Co-operative activities. — Besides its more or less independently conducted activities the School of Education has entered into co-operative arrangements with a number of other agencies which are carrying forward certain types of related work. Some of these undertakings are with units on the campus.


Co-operative arrangements with the University Hospital School have been effected whereby the instructional aspects of the work done there are placed under the supervision of a member of the faculty of the School of Education. Opportunities have also been given for certain students to carry forward their directed teaching assignments in connection with the Hospital School.


Arrangements have been established with the W. K. Kellogg Foundation, of Battle Creek, whereby the foundation’s summer camps for children have been utilized by the School of Education for the scientific study of children’s traits and behavior. Similarly, co-operative arrangements have also been made with this foundation whereby systematic studies of specific problems have been carried forward.


Members of the staff have served as advisers to the officials of various school systems and other public and private institutions, such as Southern Michigan Prison at Jackson, the State Public School at Coldwater, the military schools at Howe, Indiana, and Culver, Indiana, and the schools of Detroit, Dearborn, Flint, Saginaw, Jackson, and other cities in Michigan.


Student teaching facilities have been made available in a number of high schools throughout the country to selected seniors and others interested in types of work not obtainable in the University High School. Further, in several instances teaching internships covering an entire school year have been secured for graduates. Under the conditions imposed the student has usually been permitted to devote part-time to paid instructional service and part-time to study for an advanced degree in the University or in some other institution. Through an agreement with the Merrill-Palmer School of Detroit, students interested especially in primary work may spend one semester of their senior year in attendance at the Merrill-Palmer School and may have the credit earned there accepted as full residence credit toward a degree and a teacher’s certificate in the School of Education.

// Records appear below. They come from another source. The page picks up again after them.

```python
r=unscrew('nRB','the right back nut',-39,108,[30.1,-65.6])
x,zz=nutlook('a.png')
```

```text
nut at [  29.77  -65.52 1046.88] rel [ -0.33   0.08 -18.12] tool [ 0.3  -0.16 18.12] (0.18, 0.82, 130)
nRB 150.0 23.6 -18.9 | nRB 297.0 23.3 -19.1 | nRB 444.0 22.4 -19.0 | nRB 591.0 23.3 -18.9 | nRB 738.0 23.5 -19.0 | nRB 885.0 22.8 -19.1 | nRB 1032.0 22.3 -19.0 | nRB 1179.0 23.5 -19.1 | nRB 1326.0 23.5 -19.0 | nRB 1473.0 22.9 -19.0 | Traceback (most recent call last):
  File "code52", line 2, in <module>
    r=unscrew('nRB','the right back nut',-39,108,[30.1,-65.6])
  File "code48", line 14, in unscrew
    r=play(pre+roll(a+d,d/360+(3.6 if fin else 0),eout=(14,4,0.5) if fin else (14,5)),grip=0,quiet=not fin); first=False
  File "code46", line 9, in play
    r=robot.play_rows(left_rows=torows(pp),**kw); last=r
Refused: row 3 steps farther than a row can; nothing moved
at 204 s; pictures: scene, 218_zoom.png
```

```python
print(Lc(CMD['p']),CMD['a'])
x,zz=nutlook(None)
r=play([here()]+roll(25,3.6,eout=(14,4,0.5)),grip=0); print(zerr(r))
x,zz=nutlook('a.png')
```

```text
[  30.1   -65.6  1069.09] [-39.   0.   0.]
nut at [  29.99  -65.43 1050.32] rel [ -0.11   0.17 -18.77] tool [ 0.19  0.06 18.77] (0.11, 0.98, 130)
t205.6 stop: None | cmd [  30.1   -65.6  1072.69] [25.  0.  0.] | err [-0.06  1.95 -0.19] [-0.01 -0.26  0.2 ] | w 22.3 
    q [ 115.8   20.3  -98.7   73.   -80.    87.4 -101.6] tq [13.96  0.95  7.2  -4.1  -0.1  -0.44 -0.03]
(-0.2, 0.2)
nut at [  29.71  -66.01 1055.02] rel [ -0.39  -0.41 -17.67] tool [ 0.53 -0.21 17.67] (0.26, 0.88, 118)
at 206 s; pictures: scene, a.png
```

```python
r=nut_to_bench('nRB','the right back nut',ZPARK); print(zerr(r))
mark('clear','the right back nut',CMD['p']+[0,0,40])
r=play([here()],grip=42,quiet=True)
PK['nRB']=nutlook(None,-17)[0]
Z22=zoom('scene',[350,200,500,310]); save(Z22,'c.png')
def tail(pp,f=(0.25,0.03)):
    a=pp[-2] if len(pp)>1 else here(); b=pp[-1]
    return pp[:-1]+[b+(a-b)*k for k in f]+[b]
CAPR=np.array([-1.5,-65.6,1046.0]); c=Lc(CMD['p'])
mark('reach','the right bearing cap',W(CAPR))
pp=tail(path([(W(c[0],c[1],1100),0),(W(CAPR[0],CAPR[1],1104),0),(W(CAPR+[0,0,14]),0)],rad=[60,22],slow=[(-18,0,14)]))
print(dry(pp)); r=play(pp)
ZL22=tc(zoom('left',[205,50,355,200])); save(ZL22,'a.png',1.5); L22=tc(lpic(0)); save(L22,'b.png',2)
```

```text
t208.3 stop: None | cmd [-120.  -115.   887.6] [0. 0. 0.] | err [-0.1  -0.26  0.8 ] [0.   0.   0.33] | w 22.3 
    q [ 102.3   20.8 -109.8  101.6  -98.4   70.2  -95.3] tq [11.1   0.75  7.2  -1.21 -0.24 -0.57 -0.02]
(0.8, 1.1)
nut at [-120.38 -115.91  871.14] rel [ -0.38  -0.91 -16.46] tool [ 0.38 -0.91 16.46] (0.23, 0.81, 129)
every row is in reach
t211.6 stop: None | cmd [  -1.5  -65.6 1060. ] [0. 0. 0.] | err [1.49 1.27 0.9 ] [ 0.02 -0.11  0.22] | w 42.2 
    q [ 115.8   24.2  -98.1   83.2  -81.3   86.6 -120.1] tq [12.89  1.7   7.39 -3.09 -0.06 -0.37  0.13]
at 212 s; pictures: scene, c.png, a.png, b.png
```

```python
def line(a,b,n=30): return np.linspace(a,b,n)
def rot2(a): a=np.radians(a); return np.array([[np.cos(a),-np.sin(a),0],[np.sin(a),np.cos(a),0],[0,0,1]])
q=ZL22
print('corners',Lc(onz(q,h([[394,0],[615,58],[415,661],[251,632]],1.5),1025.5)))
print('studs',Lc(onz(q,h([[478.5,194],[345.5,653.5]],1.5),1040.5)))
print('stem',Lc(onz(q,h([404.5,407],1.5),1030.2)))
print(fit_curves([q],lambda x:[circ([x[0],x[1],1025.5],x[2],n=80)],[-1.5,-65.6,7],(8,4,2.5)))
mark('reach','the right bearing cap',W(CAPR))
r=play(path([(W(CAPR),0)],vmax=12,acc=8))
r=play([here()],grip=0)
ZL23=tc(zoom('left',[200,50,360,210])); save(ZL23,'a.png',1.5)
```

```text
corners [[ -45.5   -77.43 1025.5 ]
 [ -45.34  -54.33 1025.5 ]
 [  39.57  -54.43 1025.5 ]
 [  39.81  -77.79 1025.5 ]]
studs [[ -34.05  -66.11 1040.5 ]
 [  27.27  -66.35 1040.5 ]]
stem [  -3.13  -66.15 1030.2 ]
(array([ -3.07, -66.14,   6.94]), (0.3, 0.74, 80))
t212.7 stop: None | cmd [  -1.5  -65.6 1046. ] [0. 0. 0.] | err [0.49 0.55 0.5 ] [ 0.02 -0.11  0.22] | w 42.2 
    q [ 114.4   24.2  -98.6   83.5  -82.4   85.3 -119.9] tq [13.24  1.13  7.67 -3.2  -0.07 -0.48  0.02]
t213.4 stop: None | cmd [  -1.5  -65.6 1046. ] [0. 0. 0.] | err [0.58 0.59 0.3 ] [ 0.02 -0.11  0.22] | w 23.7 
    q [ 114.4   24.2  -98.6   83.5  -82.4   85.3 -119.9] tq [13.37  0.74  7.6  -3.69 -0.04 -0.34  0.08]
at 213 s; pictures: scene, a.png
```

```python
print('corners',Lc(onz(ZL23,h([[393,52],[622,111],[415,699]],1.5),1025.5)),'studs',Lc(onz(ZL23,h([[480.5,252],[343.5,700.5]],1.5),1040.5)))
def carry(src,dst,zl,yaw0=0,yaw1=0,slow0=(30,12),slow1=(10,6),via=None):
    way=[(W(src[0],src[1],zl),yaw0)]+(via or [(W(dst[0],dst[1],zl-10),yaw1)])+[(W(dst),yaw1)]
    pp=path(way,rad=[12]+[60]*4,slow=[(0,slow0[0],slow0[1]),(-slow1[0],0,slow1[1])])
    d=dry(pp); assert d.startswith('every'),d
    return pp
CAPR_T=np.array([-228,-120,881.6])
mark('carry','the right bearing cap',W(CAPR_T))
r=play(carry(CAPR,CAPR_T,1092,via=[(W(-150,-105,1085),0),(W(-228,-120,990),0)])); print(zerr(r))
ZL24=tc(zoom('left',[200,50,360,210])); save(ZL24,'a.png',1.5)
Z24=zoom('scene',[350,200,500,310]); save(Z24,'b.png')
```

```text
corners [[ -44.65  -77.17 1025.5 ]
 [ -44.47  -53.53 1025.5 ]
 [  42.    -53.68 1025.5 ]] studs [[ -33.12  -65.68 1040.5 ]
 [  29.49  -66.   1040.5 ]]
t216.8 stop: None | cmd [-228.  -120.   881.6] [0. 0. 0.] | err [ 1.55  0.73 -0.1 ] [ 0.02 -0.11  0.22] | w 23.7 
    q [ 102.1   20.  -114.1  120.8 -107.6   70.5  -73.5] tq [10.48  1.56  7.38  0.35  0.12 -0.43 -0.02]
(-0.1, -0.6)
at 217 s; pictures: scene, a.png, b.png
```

Arrangements have also been made with the four state teachers’ colleges of Michigan, and with certain other teacher-training institutions in the nation whereby a student seeking to prepare himself for the state elementary school certificate may, on petition to the School of Education, be granted the privilege of spending one semester of his senior year as an enrollee in one of these institutions and of receiving residence credit in the School of Education for the work done. This privilege was authorized because the School of Education has been unable to provide adequate facilities for directed teaching and other course work relating to the elementary school.


Some of the graduate work formerly conducted by the School of Education for teachers of physically and mentally handicapped children has been expanded through co-operation with the Michigan State Normal College at Ypsilanti.


The School also co-operates with the sponsors of summer camps — both those conducted under the supervision of the W. K. Kellogg Foundation and the one sponsored by the University of Michigan at Patterson Lake, Michigan. At these camps training has been given to advanced students seeking to become counselors or teachers.


State services. — Annually, the Bureau of Educational Reference and Research has lent its facilities for conducting local surveys, evaluating instructional work, and aiding in carrying forward school testing programs to numerous school systems of the state. The Bureau has also co-operated with the Michigan High School Principals Association in conducting a state-wide testing program in Michigan secondary schools.


Each year the School has sponsored a series of special conferences for teachers. These conferences have included an educational conference relating to problems of administration and supervision; a teacher-training conference treating the problem of better preparation of classroom teachers, a beginning teachers’ conference designed especially for the benefit of recent graduates who are in their first year of teaching, a book-week conference providing a display of recently published textbooks and discussions relating to them, and a reading conference dealing with reading difficulties. Teachers from all parts of Michigan have attended these conferences.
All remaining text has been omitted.